Chapter 5 develops new insight into the role of policy and the responsibility of the state in these three aspects of organised crime involvement with migration in Mexico. It is pivotal to the book, tying together the individual findings from each of the previous chapters to evaluate policy and state responses, obligations under international human rights law, and the empirical situation in practice, looking in particular at the adverse consequences of policy. It analyses the part played by Mexico in the externalisation of US migration controls, and how their implementation sits alongside the state’s international obligations to those who have been forced to flee criminal violence in Northern Central America. It argues that the adverse consequences of externalised migration controls are entirely foreseeable within the environment of systemic corruption, endemic criminal violence and impunity, and that harm to migrants during transit is ‘collateral damage’ in the drive to externalise border control.

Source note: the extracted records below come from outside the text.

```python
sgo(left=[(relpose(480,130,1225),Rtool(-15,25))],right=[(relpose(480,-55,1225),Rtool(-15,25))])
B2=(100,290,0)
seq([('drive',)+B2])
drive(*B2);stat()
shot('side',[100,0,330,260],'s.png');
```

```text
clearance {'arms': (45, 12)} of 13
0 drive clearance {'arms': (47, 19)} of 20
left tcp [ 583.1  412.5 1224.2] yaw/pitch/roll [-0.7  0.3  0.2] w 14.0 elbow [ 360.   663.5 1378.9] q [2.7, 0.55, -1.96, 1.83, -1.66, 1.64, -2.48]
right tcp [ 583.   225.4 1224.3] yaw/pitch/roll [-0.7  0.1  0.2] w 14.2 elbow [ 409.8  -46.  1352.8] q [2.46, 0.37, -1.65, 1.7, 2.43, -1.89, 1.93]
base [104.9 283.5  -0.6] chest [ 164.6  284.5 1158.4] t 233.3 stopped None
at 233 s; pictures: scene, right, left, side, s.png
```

It then examines the causal role of state inaction and impunity in the widespread and systematic abuse of migrants by organised criminal groups and analyses state accountability for the implementation of policy despite its foreseeable consequences. Finally, it explains some implications of these findings for notions of state accountability.

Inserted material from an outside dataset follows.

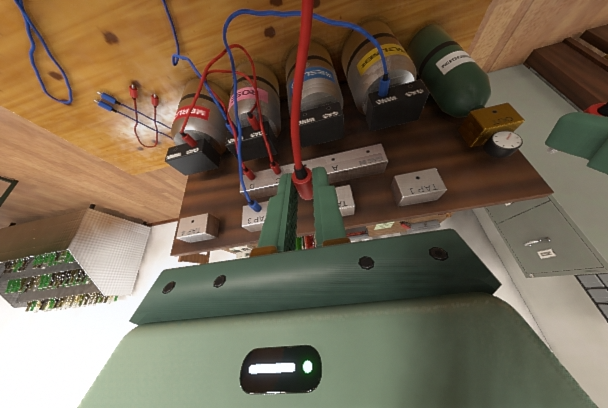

The conclusions and reflections chapter is divided into four parts. The first part discusses the new knowledge and understanding that my research brings about the ongoing situation in Mexico and Central America, and about the links between organised crime and migration more broadly. The second part reflects on the usefulness of the morphogenetic approach as an analytic tool, as well as its potential use in the future development of theory and multidisciplinary approaches to migration research. The third part pulls the threads of debate together, evaluating the contribution that this book makes to broader academic scholarship and understanding. Finally, it offers some reflections on the findings’ importance and relevance for the evolving situation and ongoing challenges in the region and for other global contexts.

Notes

  1. 1.  Acts of extreme violence (such as decapitation, massacres and the public display of corpses) are typically used to demonstrate power and authority, or to act as threats and deterrents to third parties, such as rival organisations and political authorities. This type of contingent or symbolic violence is distinct from transactional violence that is used in the carrying out of their economic activities.

  2. 2.  Throughout, this study refers to the situation in El Salvador prior to 2022. It has changed dramatically since that time.

  3. 3.  I use the term ‘migrant shelters’ (Spanish term albergue), even though by the mid-2010s, many of these hosted almost exclusively people who were applying for asylum or a humanitarian visa in Mexico and referred to themselves as ‘refugee camps’ due to their changed role. These shelters run along the key migratory routes through Mexico, and were originally places where migrants could receive free accommodation, food and medical care for a few hours or days, access advice and report human rights abuses. They were established by civil society and religious groups, and tend to operate as a loose chain, sharing information between them, collaborating on recording and reporting human rights abuses, and submitting joint complaints of abuse to the authorities.

  4. 4.  Ley sobre Refugiados, Protección Complementaria y Asilo Político (Law on Refugees, Complementary Protection and Political Asylum), 2011.

  5. 5.  See Van Hear (2004) for how access to resources shapes mobility and defines the options for migration, with a “hierarchy of destinations that can be reached by migrants and asylum seekers, according to the resources – financial and network-based – that they can call upon” (Van Hear 2004:3). Dependent on access to such resources and social capital, decision-making may also be different, with people choosing, for instance, to take anticipatory flight at a lower level of risk, or choosing to remove those who are more vulnerable to risk in a more planned manner, whereas “[o]thers have to settle for less attractive and less secure forms of migration and destinations, notably internal displacement” (Van Hear 2004: 28).